Powell later said at a news conference following the Fed’s December meeting that a “strengthening labor market and elevated inflation pressures” were the stimuli that pushed the central bank to fast-track its reductions in asset purchases.

Powell also pointed out that supply chain disruptions have both lasted longer and been larger than anticipated.  He indicated that inflationary price gains “will likely continue well into next year.”

Obviously, ending the bond-buying program sooner rather than later sets the stage for the central bank to raise its policy interest rate sooner rather than later as well…if “…officials decide that doing so is necessary to keep inflation under control.”

“Rapid Progress toward Maximum Employment”

Powell also stated, “In my view we are making rapid progress toward maximum employment.”

Towards this end goal of reaching maximum employment, the Fed announced that it expected to raise interest rates three times in 2022.  (Prior to the economy’s currently fast-rising inflationary risks and the sooner-than-expected labor market health, the Fed’s now former policy was to keep interest rates at its near-zero lows through 2022.)

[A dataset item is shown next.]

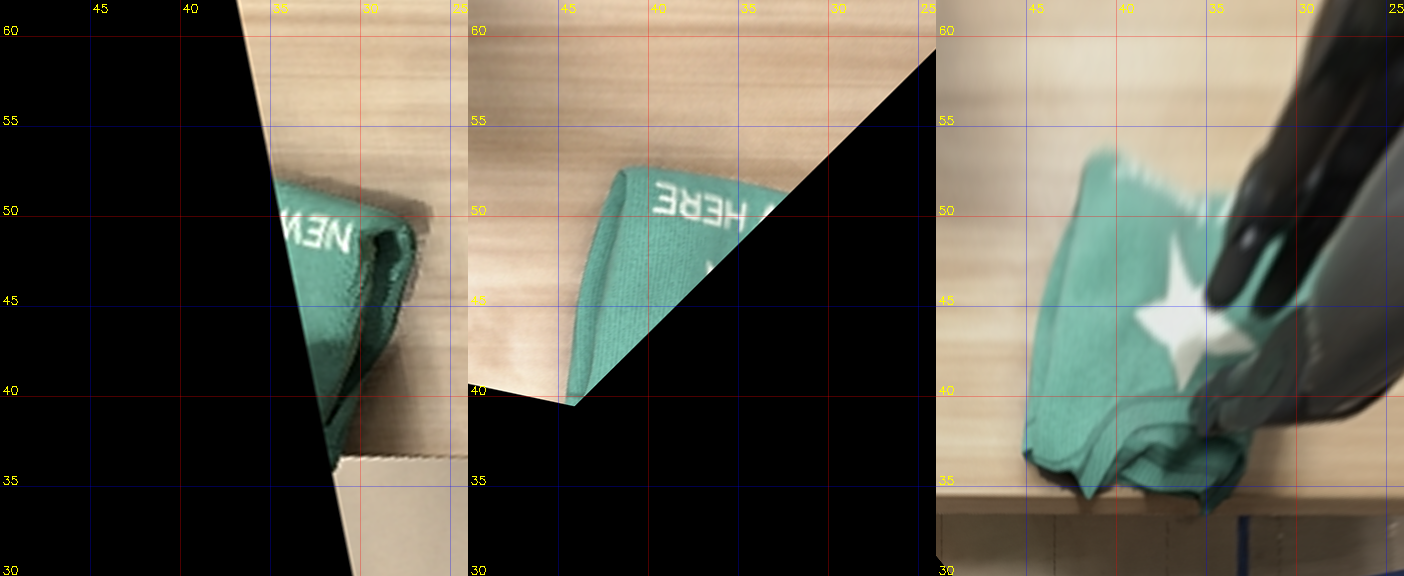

The Fed’s economic projections now suggest rates to stand at 2.1% at the end of 2024.

Also, the Fed announced its intentions to raise interest rates three times during 2022.

Bottom Line

By slowing bond-buying quickly and moving towards raising borrowing costs by raising interest rates beginning in 2022, the Federal Reserve is pivoting from its economic expansion policies to inflation-fighting policies.

Apparently, the Fed has become as worried about this year’s steeply rising prices as are consumers. 

Thanks to The New York Times.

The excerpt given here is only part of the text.